Their rider will diligently go about their work, keeping that intensity down, with rides that’s simply don’t generate that much training stress.

All the while that rider’s CTL is steadily descending down and down and down. This rider is not building a base of fitness. This rider is surely and steadily lowering their base line fitness.

Spring then comes around and the rider who finished the season with a CTL of 90-100 has now steadily built it back up from a low of around 50-60 in December, back up to around 80. Few early season races and some grippier rides and this rider’s threshold power is pretty much back to where it was and their CTL is back up to around 90-100. Result. A winter gone and back to exactly the same place they were before.

For some being exactly where they were may actually be a pretty good thing. If you’ve pretty much reached the limits of your genetic potential (with the time you have to train and recover) trying to remain at that level or even push it on through the winter may be counterproductive. It could well result in just feeling tired and jaded and actually going backwards.

So for some riders you may actually actively want to lose some fitness with the express intention of making no progress.
I would say that this applies to a minority. Most people, especially riders who have not been in the sport that long want to make progress from season to season. If this is you and someone tries to sell you the big base miles swindle just politely shake your head and walk the other way.

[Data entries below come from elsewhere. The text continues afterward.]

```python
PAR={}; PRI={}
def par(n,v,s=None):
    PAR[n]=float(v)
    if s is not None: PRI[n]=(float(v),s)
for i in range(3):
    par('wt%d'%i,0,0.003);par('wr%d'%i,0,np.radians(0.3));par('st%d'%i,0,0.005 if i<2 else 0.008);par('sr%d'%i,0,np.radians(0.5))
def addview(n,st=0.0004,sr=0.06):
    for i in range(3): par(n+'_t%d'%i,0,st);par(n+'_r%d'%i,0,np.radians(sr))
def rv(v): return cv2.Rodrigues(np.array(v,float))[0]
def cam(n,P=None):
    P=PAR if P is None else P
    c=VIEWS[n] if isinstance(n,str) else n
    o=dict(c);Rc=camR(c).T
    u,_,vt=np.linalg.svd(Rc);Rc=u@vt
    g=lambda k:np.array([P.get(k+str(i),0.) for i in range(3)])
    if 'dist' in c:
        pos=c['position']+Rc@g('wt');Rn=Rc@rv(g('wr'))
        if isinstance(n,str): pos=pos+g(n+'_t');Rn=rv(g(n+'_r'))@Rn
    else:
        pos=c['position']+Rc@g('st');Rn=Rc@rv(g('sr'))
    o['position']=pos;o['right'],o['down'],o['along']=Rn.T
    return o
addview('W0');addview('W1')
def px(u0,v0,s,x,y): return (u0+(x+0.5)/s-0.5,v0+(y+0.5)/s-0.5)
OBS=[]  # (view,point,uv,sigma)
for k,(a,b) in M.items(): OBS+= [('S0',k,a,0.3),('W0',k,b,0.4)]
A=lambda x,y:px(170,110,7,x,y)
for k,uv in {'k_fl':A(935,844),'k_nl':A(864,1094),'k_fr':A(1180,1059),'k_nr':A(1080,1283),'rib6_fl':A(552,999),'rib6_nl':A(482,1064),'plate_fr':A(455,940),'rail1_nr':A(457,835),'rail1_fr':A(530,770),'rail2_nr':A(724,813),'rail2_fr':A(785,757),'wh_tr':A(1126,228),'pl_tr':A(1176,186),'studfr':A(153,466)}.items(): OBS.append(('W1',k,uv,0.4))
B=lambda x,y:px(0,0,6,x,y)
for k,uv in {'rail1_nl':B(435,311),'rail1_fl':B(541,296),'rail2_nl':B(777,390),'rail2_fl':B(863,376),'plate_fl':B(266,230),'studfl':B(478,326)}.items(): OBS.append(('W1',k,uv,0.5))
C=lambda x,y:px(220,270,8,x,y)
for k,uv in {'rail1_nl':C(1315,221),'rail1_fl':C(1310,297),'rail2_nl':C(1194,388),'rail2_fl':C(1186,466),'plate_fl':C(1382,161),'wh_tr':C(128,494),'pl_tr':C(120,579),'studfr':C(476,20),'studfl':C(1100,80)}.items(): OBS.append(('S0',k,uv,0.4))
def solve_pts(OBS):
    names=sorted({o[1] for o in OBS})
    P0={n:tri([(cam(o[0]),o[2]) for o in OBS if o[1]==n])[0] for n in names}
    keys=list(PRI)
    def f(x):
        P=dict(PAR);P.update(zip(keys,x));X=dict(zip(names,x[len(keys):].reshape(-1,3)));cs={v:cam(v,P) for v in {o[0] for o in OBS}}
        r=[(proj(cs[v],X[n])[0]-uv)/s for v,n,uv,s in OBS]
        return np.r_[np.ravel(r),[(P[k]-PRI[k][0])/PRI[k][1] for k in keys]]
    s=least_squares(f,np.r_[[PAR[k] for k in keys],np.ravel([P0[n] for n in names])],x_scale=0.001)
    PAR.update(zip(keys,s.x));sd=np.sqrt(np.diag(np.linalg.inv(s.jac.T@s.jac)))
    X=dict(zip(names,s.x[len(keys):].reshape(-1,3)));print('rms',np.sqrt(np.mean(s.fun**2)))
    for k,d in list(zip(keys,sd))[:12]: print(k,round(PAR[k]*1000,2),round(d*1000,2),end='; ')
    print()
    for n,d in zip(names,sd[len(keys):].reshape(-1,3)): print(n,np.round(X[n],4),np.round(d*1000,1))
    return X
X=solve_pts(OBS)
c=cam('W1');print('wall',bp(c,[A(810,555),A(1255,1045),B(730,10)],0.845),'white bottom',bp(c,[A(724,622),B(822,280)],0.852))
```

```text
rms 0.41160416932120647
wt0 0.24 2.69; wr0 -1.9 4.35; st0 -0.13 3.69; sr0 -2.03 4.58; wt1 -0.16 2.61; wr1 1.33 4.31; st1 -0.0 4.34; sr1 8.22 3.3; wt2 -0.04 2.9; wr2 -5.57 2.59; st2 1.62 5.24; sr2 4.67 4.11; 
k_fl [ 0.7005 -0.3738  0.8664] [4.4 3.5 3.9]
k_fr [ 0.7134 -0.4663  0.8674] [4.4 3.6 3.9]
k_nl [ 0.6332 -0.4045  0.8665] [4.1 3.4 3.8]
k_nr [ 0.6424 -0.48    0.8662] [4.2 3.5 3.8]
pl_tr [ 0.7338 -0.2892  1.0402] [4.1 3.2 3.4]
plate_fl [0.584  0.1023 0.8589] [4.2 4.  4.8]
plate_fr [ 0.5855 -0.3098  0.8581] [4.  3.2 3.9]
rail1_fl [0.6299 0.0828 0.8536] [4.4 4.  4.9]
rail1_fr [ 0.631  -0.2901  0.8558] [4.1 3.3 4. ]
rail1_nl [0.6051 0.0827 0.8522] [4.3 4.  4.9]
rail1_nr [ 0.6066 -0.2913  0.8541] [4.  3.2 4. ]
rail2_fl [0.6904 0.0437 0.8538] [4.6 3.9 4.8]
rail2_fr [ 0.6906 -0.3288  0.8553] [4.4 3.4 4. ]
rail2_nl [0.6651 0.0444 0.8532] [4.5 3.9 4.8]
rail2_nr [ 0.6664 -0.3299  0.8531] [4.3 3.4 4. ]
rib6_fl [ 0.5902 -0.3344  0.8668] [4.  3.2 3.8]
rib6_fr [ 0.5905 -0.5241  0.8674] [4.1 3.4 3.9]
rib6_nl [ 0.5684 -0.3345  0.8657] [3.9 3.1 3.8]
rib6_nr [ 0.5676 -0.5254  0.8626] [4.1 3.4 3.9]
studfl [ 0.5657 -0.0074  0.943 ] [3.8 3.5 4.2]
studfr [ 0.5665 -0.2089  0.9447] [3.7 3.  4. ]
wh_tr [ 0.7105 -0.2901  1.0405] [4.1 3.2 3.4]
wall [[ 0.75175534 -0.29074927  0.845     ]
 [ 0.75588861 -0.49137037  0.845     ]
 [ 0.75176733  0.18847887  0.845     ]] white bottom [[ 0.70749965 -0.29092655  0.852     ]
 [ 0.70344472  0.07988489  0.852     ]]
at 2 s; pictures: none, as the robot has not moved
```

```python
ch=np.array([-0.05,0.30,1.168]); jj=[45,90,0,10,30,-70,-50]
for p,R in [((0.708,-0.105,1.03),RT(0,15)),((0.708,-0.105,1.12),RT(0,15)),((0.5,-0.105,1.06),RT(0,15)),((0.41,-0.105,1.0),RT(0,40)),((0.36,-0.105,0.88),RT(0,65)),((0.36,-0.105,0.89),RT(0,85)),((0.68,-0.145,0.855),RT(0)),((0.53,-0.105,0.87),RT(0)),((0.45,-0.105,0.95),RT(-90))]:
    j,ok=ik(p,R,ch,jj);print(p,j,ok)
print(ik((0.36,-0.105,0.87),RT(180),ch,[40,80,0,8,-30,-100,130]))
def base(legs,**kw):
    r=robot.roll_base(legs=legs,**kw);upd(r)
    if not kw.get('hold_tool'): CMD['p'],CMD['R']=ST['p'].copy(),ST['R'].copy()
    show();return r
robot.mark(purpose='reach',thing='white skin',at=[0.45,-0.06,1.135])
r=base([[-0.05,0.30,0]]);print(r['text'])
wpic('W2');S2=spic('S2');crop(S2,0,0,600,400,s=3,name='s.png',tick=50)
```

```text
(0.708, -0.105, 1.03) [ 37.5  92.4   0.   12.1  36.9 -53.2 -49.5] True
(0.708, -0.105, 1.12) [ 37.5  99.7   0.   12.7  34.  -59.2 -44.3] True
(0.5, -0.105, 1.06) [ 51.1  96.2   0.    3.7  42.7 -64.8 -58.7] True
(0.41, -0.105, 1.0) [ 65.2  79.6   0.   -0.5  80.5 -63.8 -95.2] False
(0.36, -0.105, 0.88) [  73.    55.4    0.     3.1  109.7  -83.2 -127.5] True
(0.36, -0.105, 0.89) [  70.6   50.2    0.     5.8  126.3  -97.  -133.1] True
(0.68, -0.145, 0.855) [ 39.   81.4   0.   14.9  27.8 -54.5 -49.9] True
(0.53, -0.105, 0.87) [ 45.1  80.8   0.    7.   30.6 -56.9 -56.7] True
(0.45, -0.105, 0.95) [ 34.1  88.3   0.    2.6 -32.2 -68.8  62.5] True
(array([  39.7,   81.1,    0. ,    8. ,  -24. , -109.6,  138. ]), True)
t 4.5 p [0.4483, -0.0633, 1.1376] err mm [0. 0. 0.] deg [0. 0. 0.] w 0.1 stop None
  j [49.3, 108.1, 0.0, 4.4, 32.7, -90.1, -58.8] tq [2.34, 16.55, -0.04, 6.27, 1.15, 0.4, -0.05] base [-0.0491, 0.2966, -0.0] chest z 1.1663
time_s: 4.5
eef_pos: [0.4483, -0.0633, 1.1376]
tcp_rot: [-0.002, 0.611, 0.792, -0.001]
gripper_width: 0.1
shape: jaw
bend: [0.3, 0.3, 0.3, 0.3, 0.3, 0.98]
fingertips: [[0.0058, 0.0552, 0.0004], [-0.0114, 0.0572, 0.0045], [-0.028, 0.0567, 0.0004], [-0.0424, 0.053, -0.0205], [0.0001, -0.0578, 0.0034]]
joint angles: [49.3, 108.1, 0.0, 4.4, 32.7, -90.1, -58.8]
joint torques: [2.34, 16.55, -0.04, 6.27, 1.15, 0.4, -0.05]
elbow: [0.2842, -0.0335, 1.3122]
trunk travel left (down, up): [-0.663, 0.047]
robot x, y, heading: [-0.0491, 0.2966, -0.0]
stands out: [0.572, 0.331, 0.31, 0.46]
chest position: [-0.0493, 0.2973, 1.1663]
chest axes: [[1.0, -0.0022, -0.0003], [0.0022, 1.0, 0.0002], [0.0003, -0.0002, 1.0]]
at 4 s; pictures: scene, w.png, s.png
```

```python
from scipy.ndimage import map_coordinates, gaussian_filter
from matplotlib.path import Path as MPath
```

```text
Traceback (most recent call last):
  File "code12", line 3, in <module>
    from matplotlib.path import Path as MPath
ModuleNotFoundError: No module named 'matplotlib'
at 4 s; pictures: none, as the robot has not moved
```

The body needs to be asked questions otherwise it will not get any fitter. You can either be gaining fitness, maintaining fitness or losing fitness. If you are doing base miles and your CTL is dropping then you are losing fitness. It is as simple as that. You’re building nothing.

But what about the pros? They do lots and lots of base miles. Yes they do around 20-30 hours a week more often than not. That kind of load even at a very steady intensity generates a very big training stress which asks the body lots of questions. As the Russians said in world war 2 when they were churning out T34 tanks at a rate of hundreds a day “quantity has a quality all of its own”.

It doesn’t automatically follow that the typical amateur cyclist with around 10 hours a week or less will be able to generate the same sort of training stimulus by training in the same way. Even if you did have the hours (and the genetics) to train like a pro would you want to?
Could a pro achieve the same level of fitness and by fitness I mean development of V02 max and threshold power by doing half or even a third of their training hours at a higher intensity? I would stick my neck out and say you could but I don’t think anyone has ever tried!

A base of fitness is simply a level of fitness that your body is used to. If you want a higher level of fitness you need to challenge your body by teaching it to work at a higher level of fitness. That can only be achieved by consistently asking it questions all year round and making sure those questions adhere to the principles of progressive overload and adaptation.

If it doesn’t you may be being swindled from developing from season to season due to the oldest trick in the book!